Но так случилось, что напротив меня сидит бабочка как раз-таки с проблемой. Иначе бы она сюда не прилетела. Бабочка молчит, и делает это так естественно, что мне остается только начать разговор самой:
– Давайте познакомимся для начала. Меня зовут Вера. Вы, может, и не знаете ещё. А Вас?
– Наташа, – улыбнулась девушка. И замолчала. И опять – как будто так и надо.
– Итак, Наташа, зачем Вы ко мне пожаловали? Знакомство наше было кратким и не слишком-то приятным, и я Вас снова увидеть совсем не ожидала, – я взвешиваю каждое слово и заставляю себя смотреть ей в глаза. Голубые и абсолютно невинные.
– Я беременна, – выдает Наташа и отпивает из чашки немного кофе. Заметив мой вопросительный взгляд, добавляет: – Станислав Дмитриевич, видимо, сменил номер телефона, и я думала, что найду его самого здесь. Мне очень нужно с ним встретиться.
– Как видите, его здесь нет. Уже два месяца, собственно, нет, – отвечаю я и, хоть ты тресни, не могу с таким же спокойным видом, как она, пить кофе. И сидеть не могу. Пройдясь по кухне из конца в конец несколько раз, заявляю: – Да и как вообще после того, что было, Вы осмелились прийти сюда?! Вы со Станиславом Дмитриевичем разрушили мою жизнь, разнесли её к чертям…
Она смотрит на меня с сочувствием, но и сейчас я не вижу на её лице вины. То самое выражение… Наверное, я его вовек не забуду: абсолютно голая, даже не пытающаяся прикрыться, она сидит на моей кровати и смотрит на меня честными глазами, а я понимаю, что она не боится, не стыдится – ей просто немного жалко стоящую перед ней женщину, вынужденную устраивать скандал. И вот странно: Стаса я в тот момент хотела бы закопать в землю живьем, а к ней у меня не было ненависти, даже злости. Для неё это было игрой, инсценировкой пошлого анекдота, а мне стоило слишком дорого.
Сочувствие! Все мне тогда сочувствовали: врачи скорой помощи, отвозившие меня, истекающую кровью, в больницу, дежурный гинеколог, молоденькие медсестрички… Хотя нет, не все: нас было четверо с выкидышами в палате номер 20, и уж там меня никто не жалел – у всех была своя боль.

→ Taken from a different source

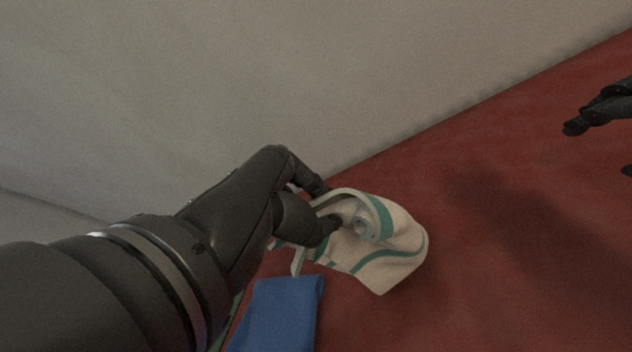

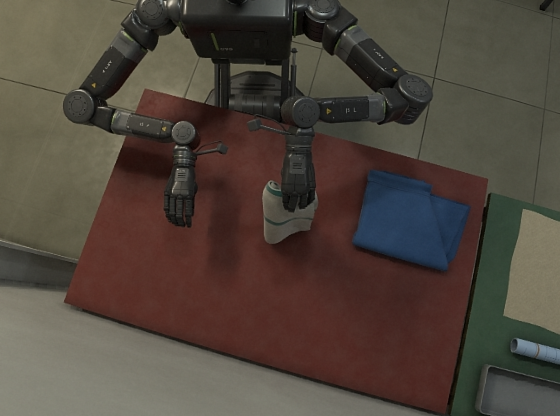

Я тяжело отходила от наркоза – мне не хотелось возвращаться. Что мне было делать в реальности, где любимый мужчина мне изменил, а малыш, которого я три месяца носила под сердцем, не захотел жить? Под наркозом мне, казалось, открылись какие-то истины, стало ясно всё целиком, я постигла Вселенную. Однако пришлось возвращаться в реальность, где было больно и непонятно.

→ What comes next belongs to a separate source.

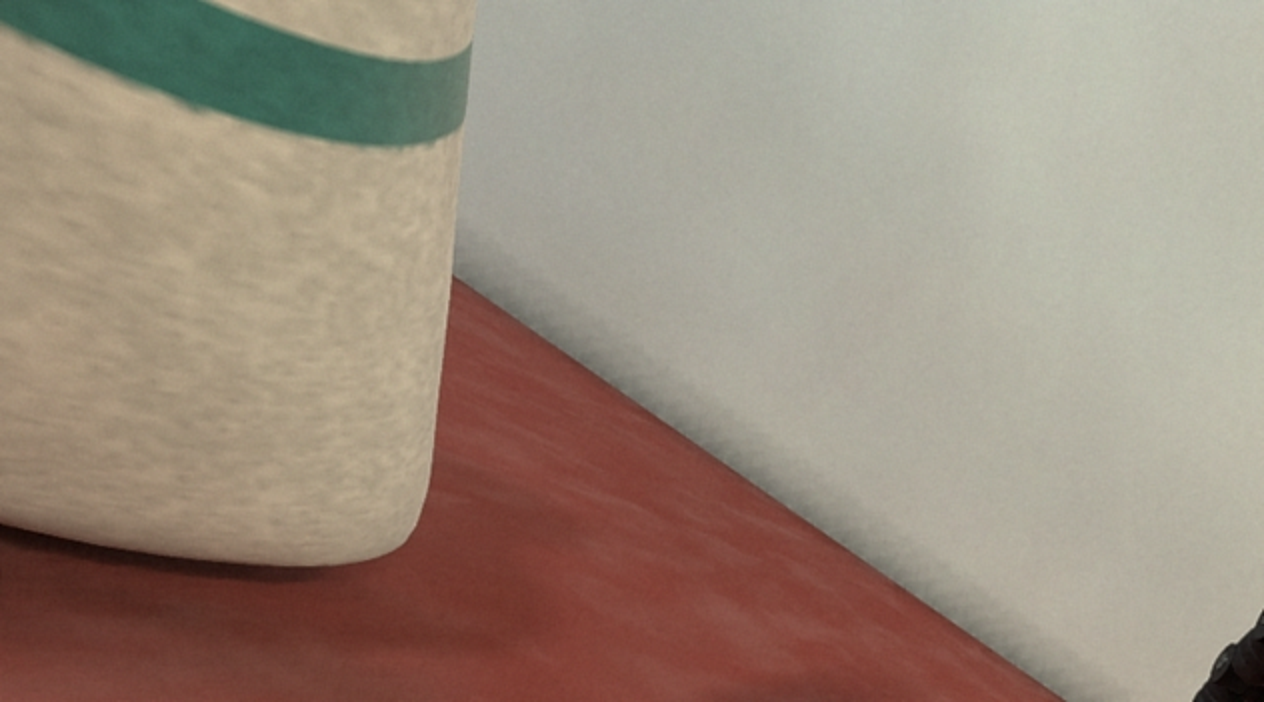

– Как Вы себя чувствуете? – услышала я откуда-то издалека и открыла глаза. Но всё расплылось, и я снова унеслась в небытие. Потом оказалось, что в палату приходил Борис Аркадьевич – лучший гинеколог в отделении, по счастливой случайности дежуривший в тот вечер. Он меня и «чистил». Какое это все-таки противное слово – «чистка»!
Попозже, когда я почти совсем оклемалась, к моей кровати подошла девочка лет 17–18 и спросила, не надо ли мне чего. Так началось моё знакомство с палатой номер 20. Девочка, которой оказалось действительно 18, тоже лежала здесь с выкидышем. Юля (так её звали) рассказала мне свою историю на следующий день, пока мы ждали обхода.